Читать «Классик без ретуши» онлайн - страница 94
Николай Мельников
Использовав криминальную фабулу и традиционный мотив двойничества, Набоков затронул в своем романе фундаментальные темы русской классической литературы: преступление и наказание, гений и злодейство, гений и ущербность, удушающая власть эгоизма, приводящая человека сначала к отрицанию экзистенциальной ценности «других», а затем — к неизбежной потере собственного «я» и полному распаду личности. Поэтому далеко не случайно, что «Отчаяние» занимает особое место и в творческой эволюции Набокова (здесь нашли свое развитие и обрели символическое звучание темы и характеры, к которым он обращался в более ранних произведениях: «Ужас», «Защита Лужина», «Соглядатай»), и в утверждении его писательской репутации.

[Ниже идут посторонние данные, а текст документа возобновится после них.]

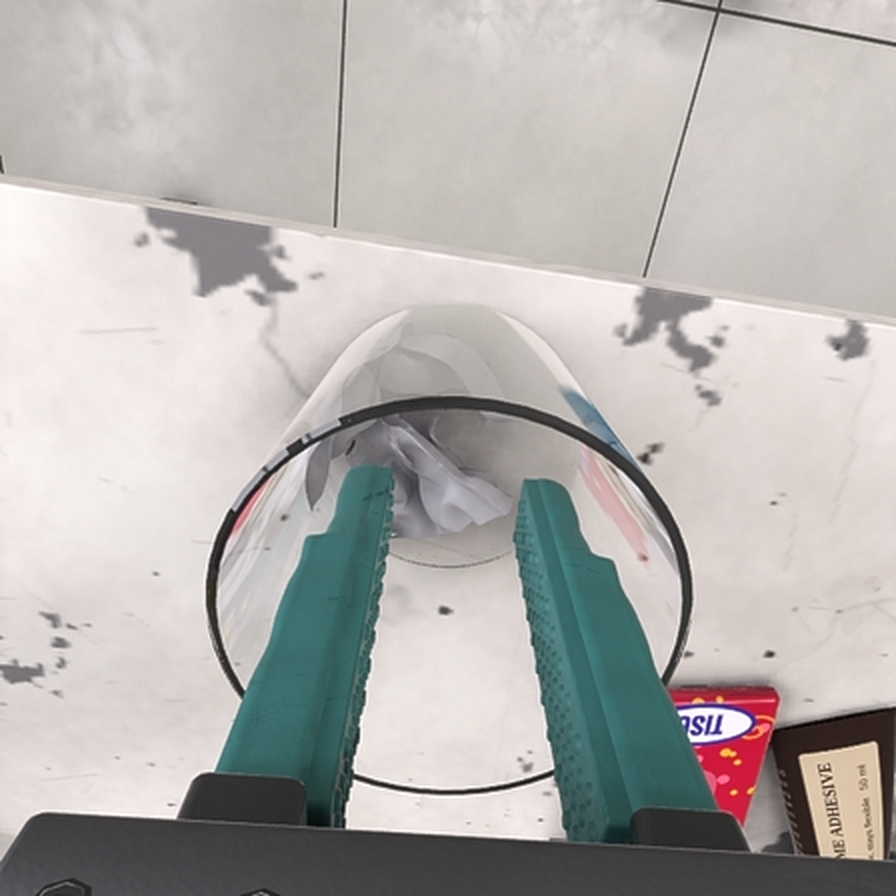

Ведущие критики русской эмиграции единодушно отнесли «Отчаяние» к вершинным достижениям писателя. В высокой оценке этого произведения сошлись даже такие извечные антагонисты, как Ходасевич и Адамович. На основании анализа романа оба критика дали глубокую характеристику сиринского творчества в целом. В. Ходасевич , как и прежде, главное внимание уделил теме творчества и трагического осознания художником собственной неполноценности. Г. Адамович , разбирая «Отчаяние», во многом пересмотрел свои прежние представления о писателе. В частности, корректировке подвергся тезис о «нерусскости» Сирина: его литературная генеалогия возводилась уже не к мифическим образцам второсортной западноевропейской беллетристики, а к автору «Носа» и «Шинели».
Конечно, в этот период Адамович был далек от того, чтобы полностью реабилитировать Сирина. Отсюда — свойственное всем адамовичевским отзывам об «Отчаянии» не вполне корректное отождествление героя-повествователя и автора, позволяющее приписать последнему едва ли не все грехи убийцы-мономана Германа Карловича и назвать самого Сирина, а не его героя, «человеком, полностью живущим в каком-то диком и странном мире одинокого, замкнутого воображения, без выхода куда бы то ни было, без связи с чем бы то ни было». Смутила ли Адамовича перволичная форма повествования романа и его взвинченно-истерическая, «достоевская» тональность, или это был осознанный прием, предназначенный подорвать позиции «занесшегося» литературного противника, — сейчас об этом можно только догадываться.
В пользу первого предположения говорит курьезный случай, связанный с переводом «Отчаяния» на английский язык, который был осуществлен самим автором в конце 1935 г. Вот что пишет об этом Набоков в предисловии ко второму, существенно переделанному англоязычному изводу «Отчаяния», выпущенному в 1966 г. нью-йоркским издательством «Патнэмз»: «Хотя с самого начала моей литературной жизни я понемногу кропал по-английски, так сказать, на полях моего русского письма, это было первой серьезной попыткой (не считая злополучных стихов в журнале Кембриджского университета около 1920 г.) использовать английский язык в целях, приблизительно говоря, художественных. Плод этих усилий показался мне стилистически корявым, и я обратился к довольно сварливому англичанину, нанятому через берлинское агентство, с просьбой прочитать его. Он нашел в первой главе несколько языковых огрехов, но продолжать работу отказался, заявив, что вообще осуждает эту книгу; боюсь, он заподозрил, что это подлинное признание».